Between Pen and Paper: The Poetry of Habiba Muhammadi

May 1, 2008

by Shannon K. Winston

I write
To shout
To live
You write
To shout
To live
But who will silence
The shouting between us?

-Habiba Muhammadi, trans. Ibrahim Muhawi

Habiba Muhammadi was born in Algeria and attended the University of Algiers where she studied philosophy. She then moved to Egypt where she earned a degree in Arabic literature. Now a permanent resident in Cairo, she works as a journalist and contributes regularly to a variety of literary and cultural magazines (Handal, The Poetry of the Arab Word, 339).

As the poem that opens this article suggests, Muhammadi’s poetry reflects on her personal relationship to writing.

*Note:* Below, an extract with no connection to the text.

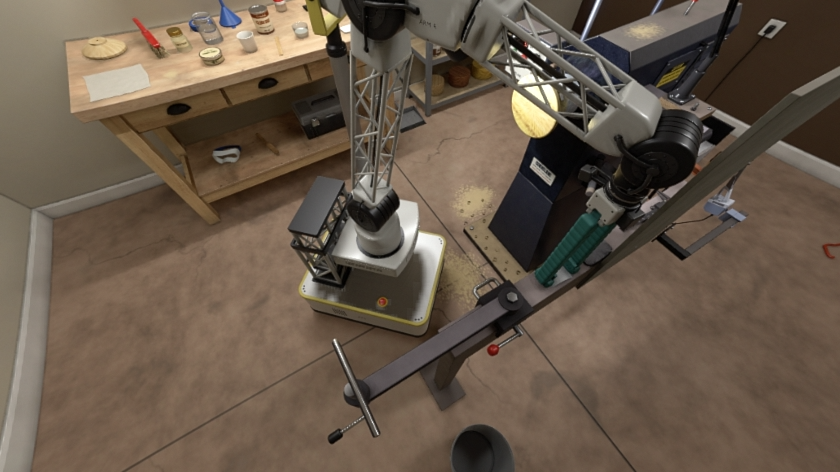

She turns to writing as a space where she can be heard or, in her own words, where she can “live,” “write,” and “shout.” Simultaneously, she also broaches the larger question of collectivity: in the final lines of this poem, there is a pronoun shift from a singular “I” to an “us.” While the reader is not given any definitive answers as to who the “us” includes, what is clear is that there is strife that divides the “us” that should be united rather than divided. When taking the larger historical and political situation of Algeria into consideration, the “we” could refer to Algerians and the Algerian War of Independence and, at the same time, it could also include women who have struggled for so long to be recognized.

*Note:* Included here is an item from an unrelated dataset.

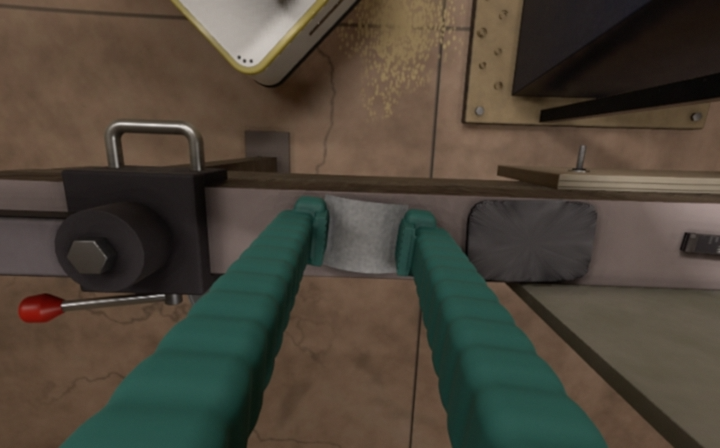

The page is the central image that pervades many of Habiba Muhammadi’s poems. Her speaker continually reminds the readers of the writing process as the poem unfolds on the page, which assumes several significances. For example, Muhammadi writes: “This paper is our friend/ It holds ever steadfast/Against the repeated stabbings/Of our pens.” Here, not only is paper a place of familiarity but also one that withstands violence—the violence against meaning, language, and the literal violence that a writer recounts over her lifetime, as well. In another poem, paper links the speaker to her past when she states: “In my room far away/ I write the memory of dead paper/In a barren space/Loneliness speaks words of love/to me..” (231). Far from encouraging the creative process, here, paper represents a dearth of words and possibilities for communication.

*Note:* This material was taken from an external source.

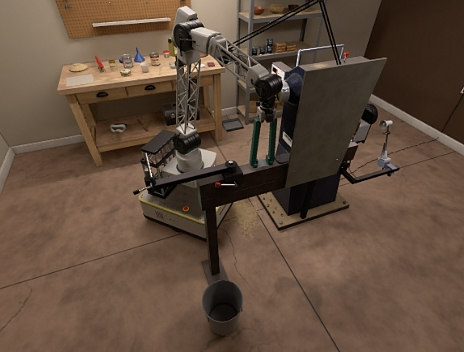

Overall, Muhammadi’s poetic style is pithy and clear. Many of her poems are treat very complicated themes within a few short lines of verse. In her preface to The Poetry of the Arab World, Nathalie Handal explains: “North African women throughout their history have been heroes and legends, martyrs and resistance fighters, nationalists, and writers, participating in all aspects of their civilization historically, politically, socially, and artistically” (Handal, The Poetry of Arab Women: A Contemporary Anthology, 30). Muhammadi grapples with the past (and all that it entails for her as an Algerian woman living in Egypt) within the confines of the page.